Urteil vom 01. September 2016 – 137 C 65/16

 

In dem vorliegenden Fall wird die Beklagte beschuldigt in einem Peer-to-Peer-Netzwerk das Musikalbum „Hallo Welt“ von Max Herre anderen Nutzer zum Download angeboten zu haben. Die klagende Partei, als alleiniger Rechteinhaber der streitgegenständlichen Musiktitel, forderte in der Folge einen Wertersatz aufgrund einer Urheberrechtsverletzung.

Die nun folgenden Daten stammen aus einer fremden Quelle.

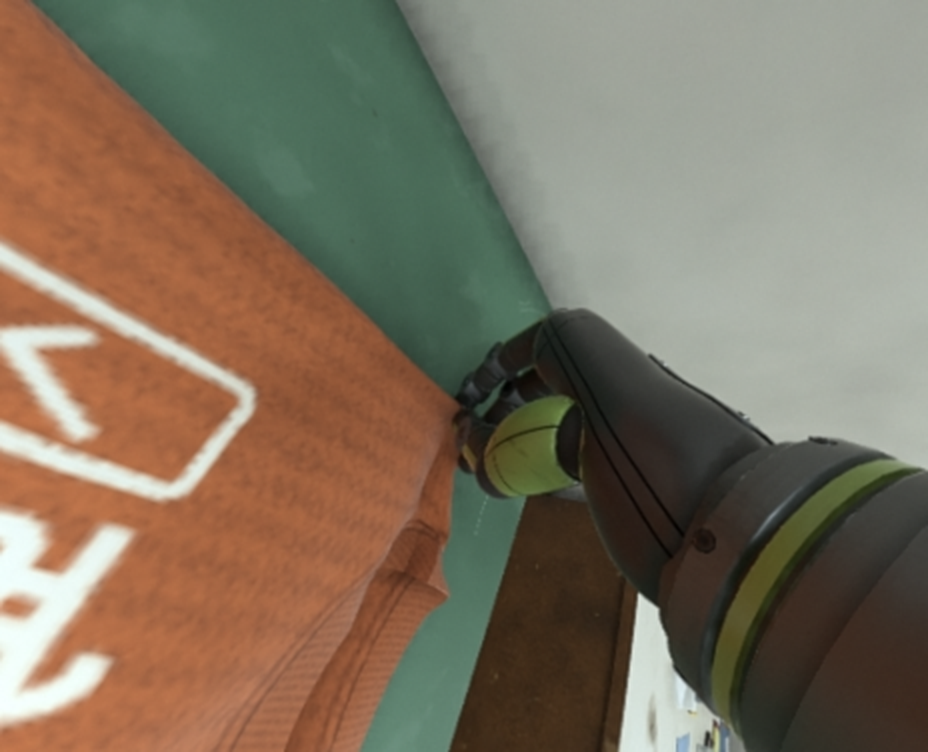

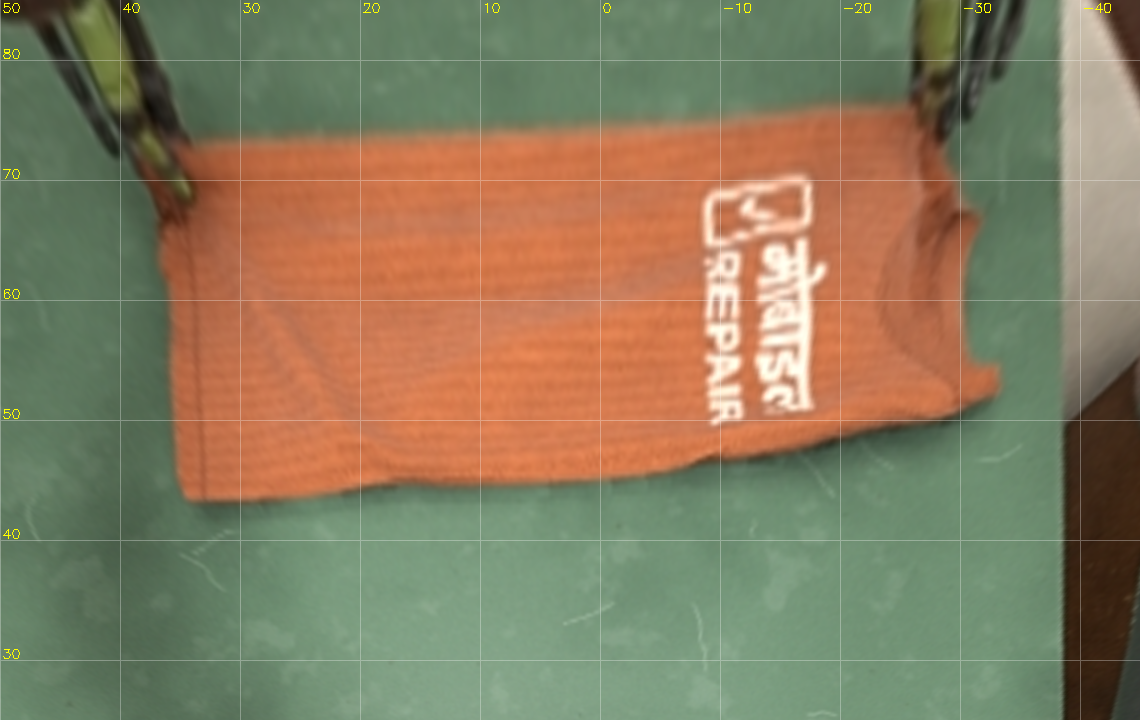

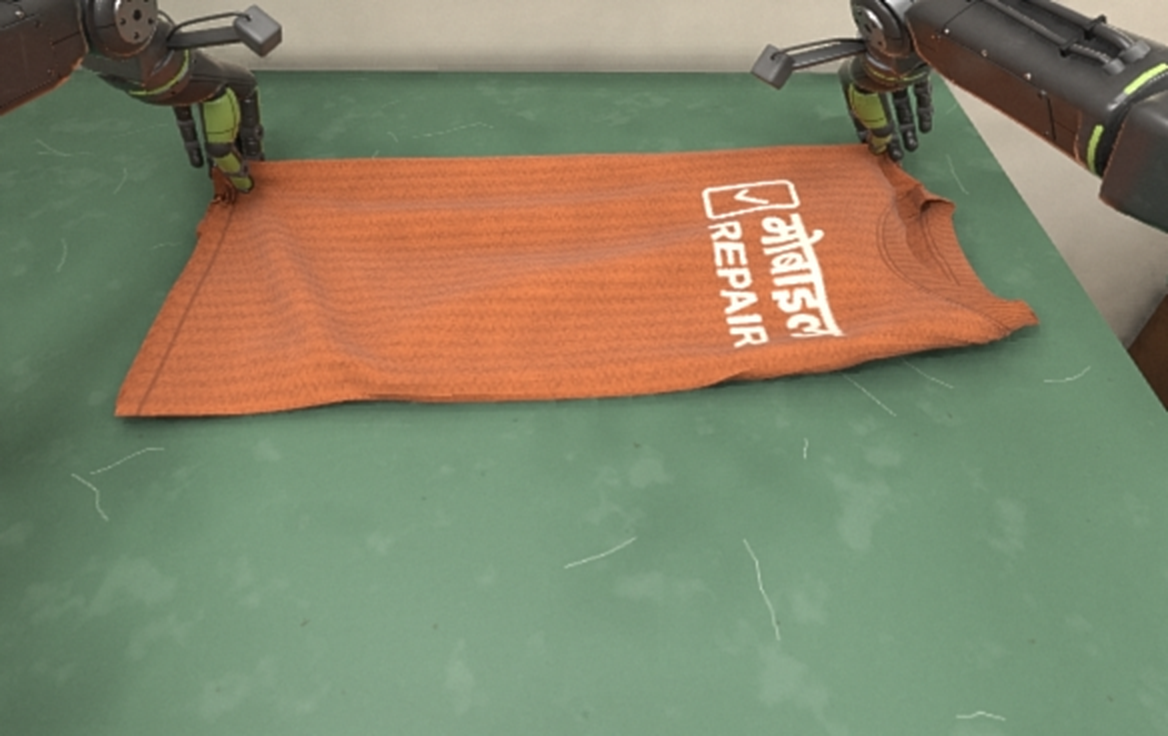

In seiner Entscheidung geht das Amtsgericht Köln nicht von einem Rechtsverstoß seitens des Beklagten aus. Zwar gilt bei Filesharing-Prozessen die Tätervermutung für den Anschlussinhaber, jedoch nur, wenn sicher festgestellt werden kann, dass die Rechtsverletzung auf eben diesen Anschluss des Inhabers zurückzuführen ist. Da jedoch nur „eine einzige Verletzung unter Zuordnung einer einzigen IP-Adresse“ vorgenommen wurde, verweist das Amtsgericht Köln auf die hohe Fehlerquote solcher IP-Ermittlungen. Diese Unsicherheit könne durch eine erhöte Stichprobenmenge wie sie durch eine Vielzahl von Rechtsverletzungen zu unterschiedlichen Zeitpunkten gegeben ist, minimiert werden. Bei einer einzigen Rechtsverletzung kann diese Unsicherheit jedoch nicht zu Lasten der Beklagten ausgelegt werden. Aus diesem Grund ist es Aufgabe der Kläger eine eindeutige Ermittlung und Zuordnung der IP-Adresse im Klagefall zu gewährleisten. Die Zuverlässigkeit des extern beauftragten Unternehmens zur IP-Ermittlung kann indes vom Amtsgericht Köln nicht festgestellt werden. Da die Klageseite diese Forderung nicht erfüllen konnte, wurde die Klage abgewiesen.

Filesharing-Prozesse sind ein lukratives Geschäft. Je umfangreicher die Rechtsprechung zu dieser Thematik jedoch wird, desto größer werden die juristischen Probleme und Hindernisse, die Kläger umgehen müssen, damit eine solche Klage wegen Urheberrechtsverletzung Erfolg hat. Aus diesem Grund sollte der individuelle Fall stets sachkundig geprüft werden, da auf die Forderungen der Klageseite einzugehen und Unterlassungerklärungen zu unterschreiben oftmals nicht effektivste Methode sind, um Filesharing-Fälle schnell und kostengünstig zu beenden.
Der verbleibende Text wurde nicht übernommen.